今日のお昼、竹中大工道具館の「技と心」セミナーに行ってきました。
「お茶室の壁の作り方」と題された学芸員の方の講座なので、歴史や様式的な話が中心だろうと勝手に思いながらいたのですが、話が始まってみるとむしろ仕様や技巧のずいぶん実践的かつ専門的な話を聞く事が出来ました。先の数寄屋展で協力もされている京都の左官屋さんから聞かれた話を元に学芸員さんが解釈を交え、土壁(特に茶室の壁)の技術・技法や、左官と言う仕事の奥深さの一端を垣間見る事が出来たように思います。

左官と言えばすぐに思い出すのは鏝(コテ)ですが、その種類は1000を越すとも言われているそうです。

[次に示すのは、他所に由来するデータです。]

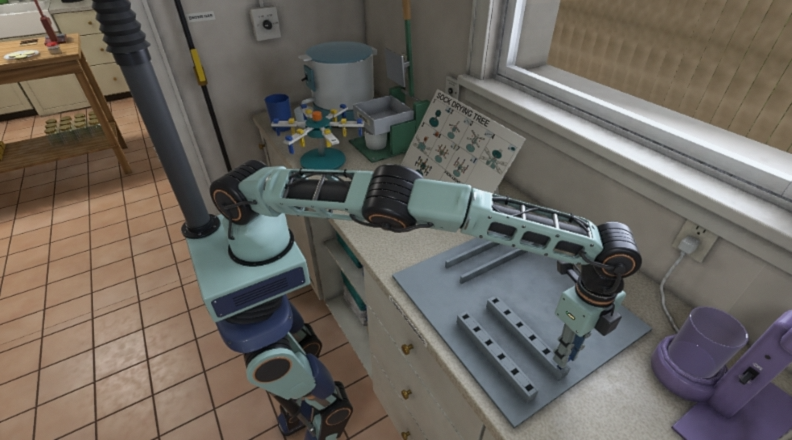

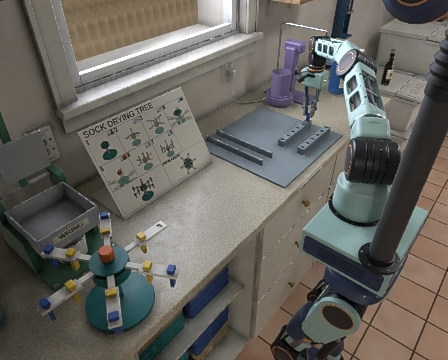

曲がりの角や壁の出角に平たいコテでなく、折り曲がったコテや現場に合わせた半円のコテを用意されるくらいの事は知っていましたが、一般的に平にだけ思っていたコテには、ゆるりと膨らんだり凹んだりしているコテがある事は認識していませんでした。下塗り、中塗り、上塗りと言った工程またその工程内でもコテは使い分けれられているのです。接する面の違いでべた〜と塗るためのコテ、繊細に面の凹凸を感じ取りながら細筆を引くように使うコテ。そうです、コテは絵筆と全く変わらない。

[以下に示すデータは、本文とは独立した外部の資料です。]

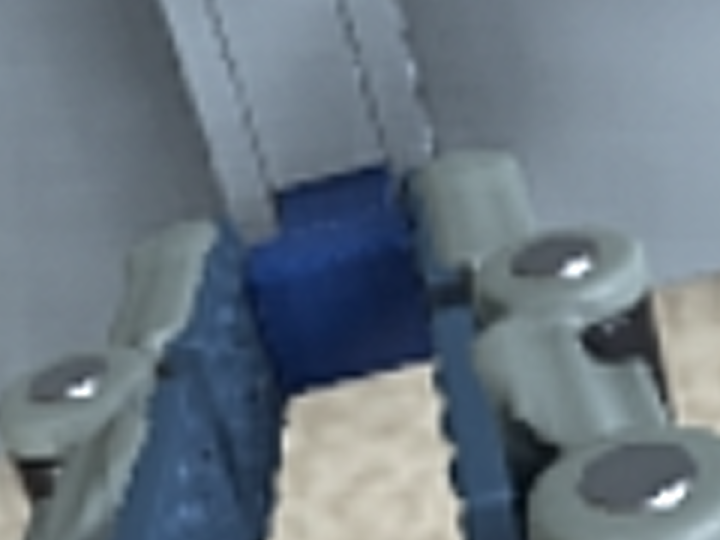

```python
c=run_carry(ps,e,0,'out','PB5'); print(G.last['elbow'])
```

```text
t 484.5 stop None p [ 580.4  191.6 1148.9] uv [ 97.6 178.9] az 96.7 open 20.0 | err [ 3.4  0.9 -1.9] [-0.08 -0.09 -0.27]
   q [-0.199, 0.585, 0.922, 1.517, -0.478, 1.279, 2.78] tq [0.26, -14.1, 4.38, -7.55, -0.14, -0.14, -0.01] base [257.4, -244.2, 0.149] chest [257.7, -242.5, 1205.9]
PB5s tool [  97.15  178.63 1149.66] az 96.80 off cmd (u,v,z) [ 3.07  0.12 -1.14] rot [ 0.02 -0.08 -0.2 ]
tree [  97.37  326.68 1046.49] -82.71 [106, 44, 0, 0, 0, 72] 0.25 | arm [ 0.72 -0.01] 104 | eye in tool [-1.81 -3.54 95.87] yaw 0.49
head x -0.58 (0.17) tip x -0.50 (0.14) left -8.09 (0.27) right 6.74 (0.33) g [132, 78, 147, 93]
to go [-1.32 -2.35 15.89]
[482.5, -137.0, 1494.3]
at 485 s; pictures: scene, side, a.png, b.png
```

話は変わりますが、現存する茶室は数多くあります。僕でも多少は見学に行きます。その折、薄汚れたというべきか味があると言うべきかは別として、古びた壁を見ながらう〜んイイものを観た。とたびたび感慨に浸っていたのですが、建設当初の土壁と言うのは実はほぼ全くないのだそうです。土壁の持ちというのは、つなぎの糊が入ったもので6〜20年、入っていないもので50年ほどとの話。しかも間が開くものだから師弟間での技術の伝承が難しく、復元はその都度改めて考えながらされているのがほとんどだとか。まあ永久って事はないだろうとは思っていましたが、感動してきた壁のほとんどがリメイク?だったとはつゆ知らず。ちょっとしたショックです。

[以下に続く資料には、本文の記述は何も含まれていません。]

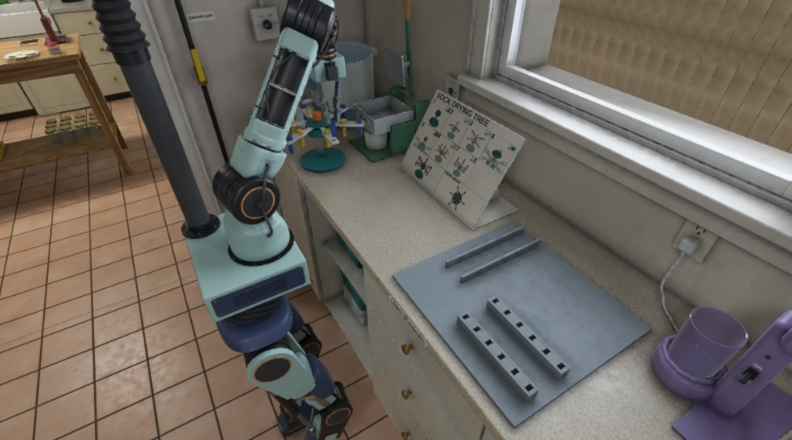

そんな話を皮切りに、一般的な土壁と茶室壁の下地の違い、材料の気の使い方、土の種類などなど、ひと言で書くのはなかなか難しいお話をたくさん聞く事ができました。中でも面白かったのは、節がある柱への墨付けは墨壷に糸よりもテープが便利だとか。土を寝かせても思われていたほど強度が上がる訳ではないのだとか(施工性は格段に上がります)。

茶室と言う意匠(美)の探求こそが、左官に限らず職人の技術や材料や道具の発展を牽引してきたのだな〜。いちいち妥協していては、そうした事はなし得ないのでしょうね。建築道はまだまだ遠く果てしないです。